I later used Joan’s concept of two kinds of void in developing a positive psychology of intuition and spirit in contrast to existing dynamic psychologies based on conflict, repression and pathology.  The paradigm I propose in The Two Tiers of Consciousness: A Physiological Paradigm provides a substrate for understanding the two kinds of void.  The physical core of experience established at the first tier of consciousness is continuous, undifferentiated and unvoiced.  It is the source of the plurabilities (see Of Two Minds #10) that we articulate as we differentiate the entities and events we create at the verbal-symbolic tier.  The continuous physical core is the basis for our experience of the infinite void, the Void that is the All, and it is the ground from which we recognize a potentially unlimited array of plurabilities.

As we identify features within the undifferentiated core and recognize entities and events at the verbal-symbolic tier of consciousness, we define a world in accordance with our own assumptions.  The world that we create remains vulnerable to questioning, criticism and disproof.  This world, without its grounding in the physical core, is little more than a fragile façade that staves off an ever-threatening possibility of annihilation.  This is the threat experienced by the existentialists, a loss of meaning and control in the face of the nihilistic void.

The nihilistic void is experienced as a threat when the verbal-symbolic tier of consciousness that we create is abstracted away from its grounding in the physical core.  If we question conscious expressions that are only remotely tied to their core grounding, we can become lost, uncertain, frightened and perhaps even experience nausea.  The verbal-symbolic version of the world we create in accordance with our own assumptions gives only the illusion of control. 

The realities we encounter at the first tier of consciousness are continuous, unvoiced and undifferentiated.  The grounding we establish at the first tier is the generative source for all of the possible worlds we could construct from the realities we encounter, plurabilities we find useful and differentiate into entities and events.  A seemingly unlimited number of potential worlds can be developed from this undifferentiated source.  Our dependence on the reality of the specific version we create leaves us vulnerable. 

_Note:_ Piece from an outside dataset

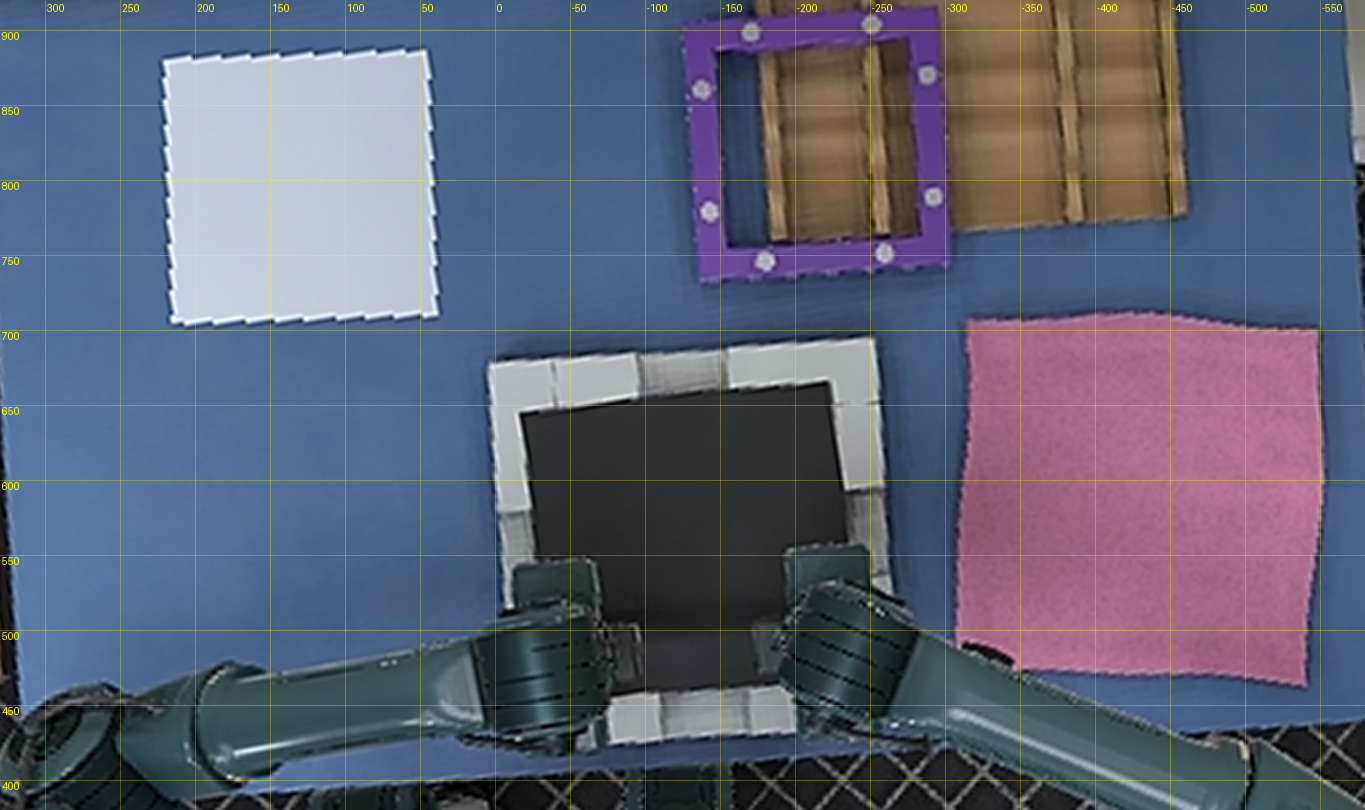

Any version of the world we articulate at the verbal-symbolic tier stands as a house of cards.  The world we know is constructed more or less soundly on our undifferentiated core of experience, but if the world we create becomes our only reality, we remain at risk.  Each challenge to the entities and events we have assembled threatens the world we have constructed with annihilation.  We maintain our grounding at the physical core by acknowledging that the world we know is transient, one of many possible ways of representing reality.

The world of entities and events we create at the verbal-symbolic tier is not an illusion, but it represents only one version of an underlying reality.  It rests upon the continuous physical core at the first-tier, void of form, for its ultimate grounding.  These two kinds of void, empty and full, inform our sense of being in the world and impact the choices we make in our lives.  The artistic sensibilities and creations Joan described in her art history paper powerfully illustrate these differences.